Para verdades ambientales, el tiempo

Emblema de la ONU

Hace ya varias décadas leíamos y escuchábamos predicciones “catastrofistas” referentes al ambiente y sus consecuencias sin fundamentos científicos, a continuación, citaremos algunos ejemplos de lo que se ha afirmado a través del tiempo. La verdad es que ni una sola de esas predicciones de los últimos años resultó verdadera.

Veamos, en 1970 se afirmaba que la temperatura sería 4 grados más fría para 1990 y 11 grados más fría para el año 2000, que la civilización podría terminar en 15 o 30 años, que la población excedería en cualquiera de los pequeños incrementos que se hiciesen en los suministros de comida, también se decía que en una década las personas que vivan en asentamientos urbanos deberán usar máscaras de gas para sobrevivir a la contaminación del aire porque sería tanta, que bloqueará la mitad de la luz solar.

De la misma manera se afirmaba que tener hijos sería un crimen, que entre 100 a 200 millones de personas se morirían de hambre en la siguiente década, que para el año 2000 no habría petróleo y que los peces se sofocarían.

Pasaron los años y las predicciones se hicieron más “catastrofistas”, ambientalistas irresponsables como el expresidente de los EEUU Al Gore decían hace una década entre otras cosas que: 1) El Calentamiento Global era antropogénico, 2) El uso de combustibles fósiles produce el Calentamiento Global, 3) El CO2 es malo para el ambiente, 4) El Ártico se descongelaría en muy pocos años, 5) Los osos polares estaban desapareciendo, 7) El nivel del mar subiría hasta siete metros, 8) En el 2015 los niños en Europa no volverían a ver la nieve, 9) La migración producto del Calentamiento Global alcanzaría los 50 millones de personas por año.

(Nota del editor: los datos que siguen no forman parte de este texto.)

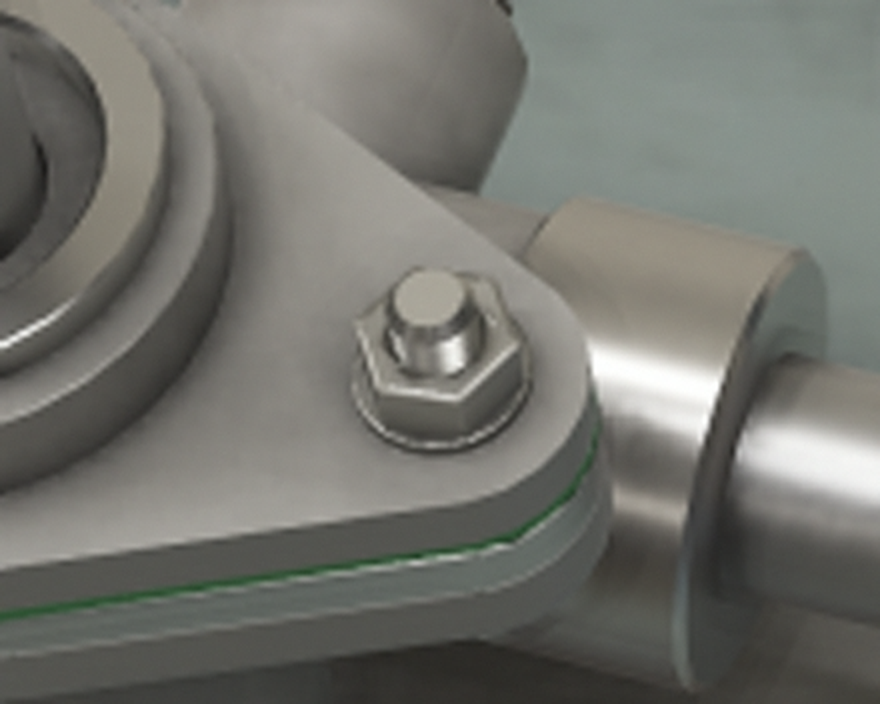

Para verdades ambientales, el tiempo, las equivocaciones y el timo de algunos se cae por su propio peso, el tiempo pasa y las predicciones hechas por los ambientalistas fundamentalistas dominados por políticos comunistas y progres de la ONU que han alterado los informes de los científicos para sus propios propósitos.

Nunca se ha probado a ciencia cierta que el hombre es el culpable del calentamiento global, hace más de 20 años no hay aumento de temperatura global, no observamos ni por asomo que la Estatua de La Libertad esté con el agua gasta el cuello, por el contrario, ese símbolo de libertad erigida en una de las ciudades más importantes del mundo la vemos casi al mismo nivel del agua que cuando se colocó, tampoco vemos kilómetros de costa arrasadas por las inundaciones a causa del deshielo, el Ártico continúa allí, la población de los osos polares aumenta, los glaciares no han desaparecido y el planeta sigue girando como lo ha hecho por miles de años.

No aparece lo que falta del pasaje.